Hoje, no Tabor, transformou Cristo a escura natureza de Adão: revestindo-a de seu esplendor, divinizou-a. [1]
Dentre as teofanias narradas nas sagradas escrituras, a Transfiguração é a que traduz profundamente a teologia da divinização do homem. No Tabor, Cristo transforma a natureza humana, escurecida em Adão, revestindo-a com o seu esplendor. De forma concreta se percebe que Cristo não se despe de sua divindade, mas reveste a humanidade de sua glória.
Segundo a tradição, o evento da transfiguração ocorreu 40 dias antes da crucificação, ela é a ponte que introduz no calvário e por fim na ressurreição, situada antes do anúncio da paixão e da morte, prepara-os para a compreensão deste mistério. Quase que na mesma dinâmica a Igreja celebra a festa 40 dias antes da Exaltação da Santa Cruz, ou seja, no dia 6 de agosto. Desde o século V, a Igreja faz memória daquele dia em que o Pai dá testemunho do Filho diante de Pedro, João e Tiago.
De forma quase idêntica, a transfiguração é narrada pelos evangelhos sinóticos, Jesus tomou consigo Pedro, Tiago e João, seu irmão (Cf. Mt 17,1). São João Crisóstomo afirma que estes foram escolhidos pois “Pedro amava a Jesus mais do que os outros, João porque era amado por Jesus mais do que os outros, e Tiago porque se unira na resposta do irmão: ‘Sim, podemos beber do teu cálice’ (cf. Mt 20,22).”
Há na transfiguração uma nova manifestação trinitária, após a ocorrida no batismo a voz do Pai dá testemunho, o Espírito ilumina e o Filho recebe e manifesta a palavra e a luz. Para mergulharmos no sentido profundíssimo desta festa recorreremos a iconografia cristã, que traz para nós o Ícone da transfiguração do Senhor, também chamado de Ícone da Luz, pois é exatamente disso que fala.
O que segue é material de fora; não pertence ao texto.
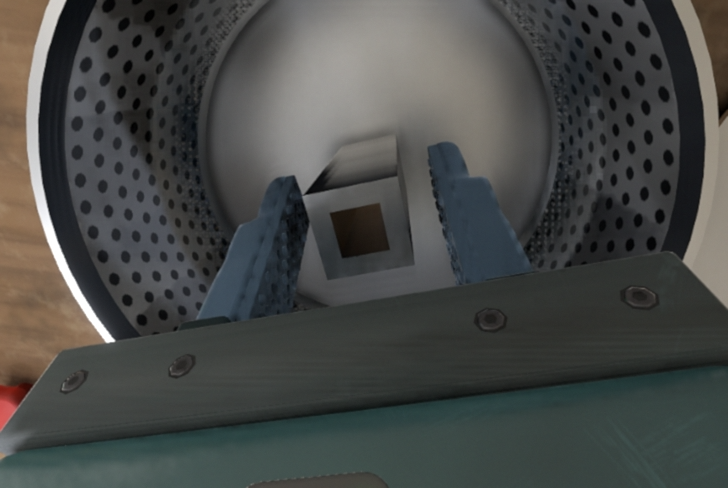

A cena mostra Cristo que sobe com os três apóstolos ao monte Tabor e lá se transfigura diante deles. “Seu rosto resplandeceu como o sol, suas vestes tornaram-se brancas como a luz, tão brancas que nenhuma lavadeira do mundo poderia alvejá-las” (Cf. Mt. 17,2; Mc.9,3).
Aparecem então Moisés e Elias, que conversavam com Jesus. Os apóstolos caem com a face em terra diante de tamanha glória. Pedro ousa elevar o olhar e diz: “Rabbi, é bom estarmos aqui; vamos erguer três tendas: uma para ti, uma para Moisés, outra para Elias”. Eis que apareceu uma nuvem que os encobriu e dela veio uma voz que dizia: “este é meu Filho bem-amado, ouvi-o!”. Logo após, não viram mais ninguém, a não ser Jesus, só, em sua simplicidade humana, com eles.
O monte
A montanha é nas sagradas escrituras o Lugar da revelação de Deus, é precisamente no Horeb que Deus dá-se a conhecer a Moisés, essa manifestação é como a transfiguração, expressa o desejo de Deus de dialogar com o homem, de tornar-se parte de sua vida. Dialogo é sinônimo de oração, amizade com Deus, conhecimento de Deus; é no alto do monte que Deus se revela, foi assim com Moisés, com Elias e agora com os discípulos aos quais Cristo deseja levar aos cumes do Seu conhecimento.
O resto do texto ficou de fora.